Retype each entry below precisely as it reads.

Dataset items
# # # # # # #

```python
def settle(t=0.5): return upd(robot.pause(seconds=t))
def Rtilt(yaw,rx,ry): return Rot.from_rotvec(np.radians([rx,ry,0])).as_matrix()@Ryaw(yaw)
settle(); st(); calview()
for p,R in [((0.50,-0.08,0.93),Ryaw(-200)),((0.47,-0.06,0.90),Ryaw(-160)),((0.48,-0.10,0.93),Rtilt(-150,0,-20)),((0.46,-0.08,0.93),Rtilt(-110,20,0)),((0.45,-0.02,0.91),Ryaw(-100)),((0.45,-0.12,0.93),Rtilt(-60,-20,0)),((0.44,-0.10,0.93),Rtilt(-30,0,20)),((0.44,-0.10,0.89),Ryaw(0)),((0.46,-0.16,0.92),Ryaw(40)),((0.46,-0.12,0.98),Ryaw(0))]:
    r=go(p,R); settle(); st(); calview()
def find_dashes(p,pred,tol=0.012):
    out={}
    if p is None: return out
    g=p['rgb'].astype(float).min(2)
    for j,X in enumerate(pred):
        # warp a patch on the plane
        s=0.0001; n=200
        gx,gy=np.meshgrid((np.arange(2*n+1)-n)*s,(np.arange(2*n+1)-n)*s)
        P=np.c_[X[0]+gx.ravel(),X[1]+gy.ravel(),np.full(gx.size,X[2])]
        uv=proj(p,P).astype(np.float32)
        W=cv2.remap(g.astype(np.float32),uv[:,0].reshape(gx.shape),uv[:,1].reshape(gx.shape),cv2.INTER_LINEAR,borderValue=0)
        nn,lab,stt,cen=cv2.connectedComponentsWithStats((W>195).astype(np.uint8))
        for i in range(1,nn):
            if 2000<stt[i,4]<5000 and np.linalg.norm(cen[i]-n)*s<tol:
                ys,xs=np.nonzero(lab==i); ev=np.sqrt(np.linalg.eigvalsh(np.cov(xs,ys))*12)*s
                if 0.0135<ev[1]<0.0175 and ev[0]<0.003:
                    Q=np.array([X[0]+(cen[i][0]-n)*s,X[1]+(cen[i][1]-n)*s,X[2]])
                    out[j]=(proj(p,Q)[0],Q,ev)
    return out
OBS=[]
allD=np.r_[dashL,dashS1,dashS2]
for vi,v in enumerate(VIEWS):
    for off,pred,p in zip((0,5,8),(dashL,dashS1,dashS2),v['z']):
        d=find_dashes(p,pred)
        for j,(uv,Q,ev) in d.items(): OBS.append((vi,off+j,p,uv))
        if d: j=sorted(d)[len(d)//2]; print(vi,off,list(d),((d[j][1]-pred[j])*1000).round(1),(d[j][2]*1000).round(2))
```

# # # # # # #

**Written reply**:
```python
def settle(t=0.5): return upd(robot.pause(seconds=t))
def Rtilt(yaw,rx,ry): return Rot.from_rotvec(np.radians([rx,ry,0])).as_matrix()@Ryaw(yaw)
settle(); st(); calview()
for p,R in [((0.50,-0.08,0.93),Ryaw(-200)),((0.47,-0.06,0.90),Ryaw(-160)),((0.48,-0.10,0.93),Rtilt(-150,0,-20)),((0.46,-0.08,0.93),Rtilt(-110,20,0)),((0.45,-0.02,0.91),Ryaw(-100)),((0.45,-0.12,0.93),Rtilt(-60,-20,0)),((0.44,-0.10,0.93),Rtilt(-30,0,20)),((0.44,-0.10,0.89),Ryaw(0)),((0.46,-0.16,0.92),Ryaw(40)),((0.46,-0.12,0.98),Ryaw(0))]:
    r=go(p,R); settle(); st(); calview()
def find_dashes(p,pred,tol=0.012):
    out={}
    if p is None: return out
    g=p['rgb'].astype(float).min(2)
    for j,X in enumerate(pred):
        # warp a patch on the plane
        s=0.0001; n=200
        gx,gy=np.meshgrid((np.arange(2*n+1)-n)*s,(np.arange(2*n+1)-n)*s)
        P=np.c_[X[0]+gx.ravel(),X[1]+gy.ravel(),np.full(gx.size,X[2])]
        uv=proj(p,P).astype(np.float32)
        W=cv2.remap(g.astype(np.float32),uv[:,0].reshape(gx.shape),uv[:,1].reshape(gx.shape),cv2.INTER_LINEAR,borderValue=0)
        nn,lab,stt,cen=cv2.connectedComponentsWithStats((W>195).astype(np.uint8))
        for i in range(1,nn):
            if 2000<stt[i,4]<5000 and np.linalg.norm(cen[i]-n)*s<tol:
                ys,xs=np.nonzero(lab==i); ev=np.sqrt(np.linalg.eigvalsh(np.cov(xs,ys))*12)*s
                if 0.0135<ev[1]<0.0175 and ev[0]<0.003:
                    Q=np.array([X[0]+(cen[i][0]-n)*s,X[1]+(cen[i][1]-n)*s,X[2]])
                    out[j]=(proj(p,Q)[0],Q,ev)
    return out
OBS=[]
allD=np.r_[dashL,dashS1,dashS2]
for vi,v in enumerate(VIEWS):
    for off,pred,p in zip((0,5,8),(dashL,dashS1,dashS2),v['z']):
        d=find_dashes(p,pred)
        for j,(uv,Q,ev) in d.items(): OBS.append((vi,off+j,p,uv))
        if d: j=sorted(d)[len(d)//2]; print(vi,off,list(d),((d[j][1]-pred[j])*1000).round(1),(d[j][2]*1000).round(2))
```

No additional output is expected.